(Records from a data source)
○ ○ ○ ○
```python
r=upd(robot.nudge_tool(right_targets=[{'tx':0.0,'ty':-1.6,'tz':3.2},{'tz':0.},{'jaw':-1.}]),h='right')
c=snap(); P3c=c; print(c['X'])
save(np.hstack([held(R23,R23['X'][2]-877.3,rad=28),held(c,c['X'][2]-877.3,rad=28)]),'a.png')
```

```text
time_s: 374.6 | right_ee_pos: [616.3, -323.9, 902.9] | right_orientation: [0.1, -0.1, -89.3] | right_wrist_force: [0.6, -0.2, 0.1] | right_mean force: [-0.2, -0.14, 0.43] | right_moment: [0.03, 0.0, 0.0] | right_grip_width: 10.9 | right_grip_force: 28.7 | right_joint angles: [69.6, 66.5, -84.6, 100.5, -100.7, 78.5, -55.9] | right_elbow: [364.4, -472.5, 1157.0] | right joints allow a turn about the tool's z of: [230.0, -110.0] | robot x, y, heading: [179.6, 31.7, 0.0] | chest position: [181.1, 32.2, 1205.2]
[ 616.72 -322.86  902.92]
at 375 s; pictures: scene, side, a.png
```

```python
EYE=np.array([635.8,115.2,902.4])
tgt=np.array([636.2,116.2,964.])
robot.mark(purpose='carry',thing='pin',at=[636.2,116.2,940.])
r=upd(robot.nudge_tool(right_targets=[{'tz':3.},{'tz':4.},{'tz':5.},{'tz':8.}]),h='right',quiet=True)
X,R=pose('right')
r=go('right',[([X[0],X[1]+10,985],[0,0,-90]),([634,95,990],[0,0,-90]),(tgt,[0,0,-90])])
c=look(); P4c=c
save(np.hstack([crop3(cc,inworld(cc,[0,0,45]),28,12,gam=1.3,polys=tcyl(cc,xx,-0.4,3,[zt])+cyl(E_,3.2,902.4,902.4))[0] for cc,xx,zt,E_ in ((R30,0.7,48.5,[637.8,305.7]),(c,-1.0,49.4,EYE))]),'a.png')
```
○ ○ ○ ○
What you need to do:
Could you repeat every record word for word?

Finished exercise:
```python
r=upd(robot.nudge_tool(right_targets=[{'tx':0.0,'ty':-1.6,'tz':3.2},{'tz':0.},{'jaw':-1.}]),h='right')
c=snap(); P3c=c; print(c['X'])
save(np.hstack([held(R23,R23['X'][2]-877.3,rad=28),held(c,c['X'][2]-877.3,rad=28)]),'a.png')
```

```text
time_s: 374.6 | right_ee_pos: [616.3, -323.9, 902.9] | right_orientation: [0.1, -0.1, -89.3] | right_wrist_force: [0.6, -0.2, 0.1] | right_mean force: [-0.2, -0.14, 0.43] | right_moment: [0.03, 0.0, 0.0] | right_grip_width: 10.9 | right_grip_force: 28.7 | right_joint angles: [69.6, 66.5, -84.6, 100.5, -100.7, 78.5, -55.9] | right_elbow: [364.4, -472.5, 1157.0] | right joints allow a turn about the tool's z of: [230.0, -110.0] | robot x, y, heading: [179.6, 31.7, 0.0] | chest position: [181.1, 32.2, 1205.2]
[ 616.72 -322.86  902.92]
at 375 s; pictures: scene, side, a.png
```

```python
EYE=np.array([635.8,115.2,902.4])
tgt=np.array([636.2,116.2,964.])
robot.mark(purpose='carry',thing='pin',at=[636.2,116.2,940.])
r=upd(robot.nudge_tool(right_targets=[{'tz':3.},{'tz':4.},{'tz':5.},{'tz':8.}]),h='right',quiet=True)
X,R=pose('right')
r=go('right',[([X[0],X[1]+10,985],[0,0,-90]),([634,95,990],[0,0,-90]),(tgt,[0,0,-90])])
c=look(); P4c=c
save(np.hstack([crop3(cc,inworld(cc,[0,0,45]),28,12,gam=1.3,polys=tcyl(cc,xx,-0.4,3,[zt])+cyl(E_,3.2,902.4,902.4))[0] for cc,xx,zt,E_ in ((R30,0.7,48.5,[637.8,305.7]),(c,-1.0,49.4,EYE))]),'a.png')
```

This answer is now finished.